Another option: string a line or two of electric fencing wire on top of an existing fence, as Jeff Marley did at his daughter’s garden in High River. “The deer were decimating her vegetables, and I had four-foot mesh on hand. So I put that up and added Baygard portable electric fence wire on top to extend the fence to six feet,” Marley says. “It was enough of a shock to drive them off.” An alternative is the Wireless Deer Fence, which lures deer to enticingly scented, electrically charged posts stationed around the garden.

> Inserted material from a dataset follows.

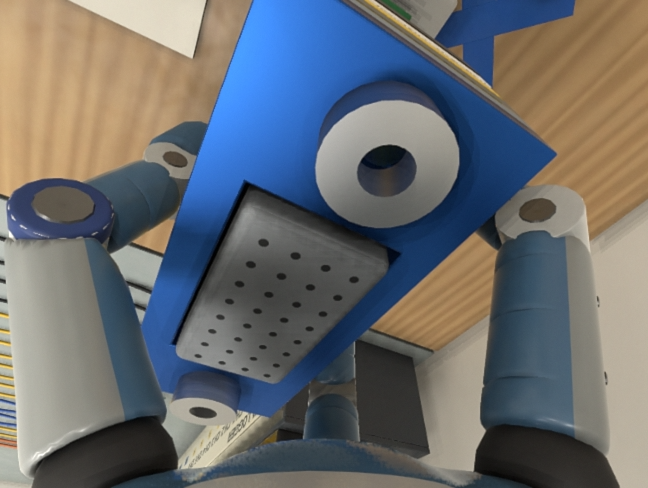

While it may seem a little mean, a quick zap or two to a deer’s sensitive nose will encourage the animal to browse elsewhere.
If you can’t beat ’em…
Work with them. While many cottage gardeners consider deer a nuisance, others find creative ways to live in harmony with their wild visitors. Some plant their garden perimeters with sacrificial offerings of calendula, kale, or clover, hoping that the deer will graze on these and move along. Others make use of deer as natural lawn mowers. “I let the deer come in and keep the grass trimmed, so there’s way less cutting for me,” says Randy MacKenzie, who cottages near Manning Park. For Texada Island cottager Lois Thomson, the local deer are a working partner in her garden. “I have a white climbing rose that grows very high because the deer keep it trimmed at the bottom,” she says. “I have a grape arbour with a swing to relax in, and the deer keep the grape leaves trimmed on the lower stalks. I also have a couple of curly willows and cherry trees that provide shade and lovely greenery, and the deer do a great job of keeping them trimmed at an even level.”
Whatever method you choose, Jeff Marley of Margo Supplies says that your success in discouraging deer will be proportionate to the effort you put in. His bottom-line recommendation: always take a multi-pronged approach. “The more deterrents you use,” he says, “the better your results will be.”